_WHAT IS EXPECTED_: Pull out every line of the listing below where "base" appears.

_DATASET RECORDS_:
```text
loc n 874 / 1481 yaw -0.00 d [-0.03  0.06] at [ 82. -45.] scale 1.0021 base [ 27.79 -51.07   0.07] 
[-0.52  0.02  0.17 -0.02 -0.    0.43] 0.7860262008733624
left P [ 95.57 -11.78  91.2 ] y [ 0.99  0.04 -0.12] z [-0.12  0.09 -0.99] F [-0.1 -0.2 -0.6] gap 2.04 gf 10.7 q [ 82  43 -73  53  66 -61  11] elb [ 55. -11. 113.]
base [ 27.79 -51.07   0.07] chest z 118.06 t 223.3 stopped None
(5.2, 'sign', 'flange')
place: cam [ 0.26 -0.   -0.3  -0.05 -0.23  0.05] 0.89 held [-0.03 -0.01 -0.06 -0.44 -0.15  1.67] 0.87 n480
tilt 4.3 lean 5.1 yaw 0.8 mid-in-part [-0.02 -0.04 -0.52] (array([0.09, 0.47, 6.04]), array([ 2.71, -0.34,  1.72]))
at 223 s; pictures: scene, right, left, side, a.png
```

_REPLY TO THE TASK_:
loc n 874 / 1481 yaw -0.00 d [-0.03  0.06] at [ 82. -45.] scale 1.0021 base [ 27.79 -51.07   0.07] 
base [ 27.79 -51.07   0.07] chest z 118.06 t 223.3 stopped None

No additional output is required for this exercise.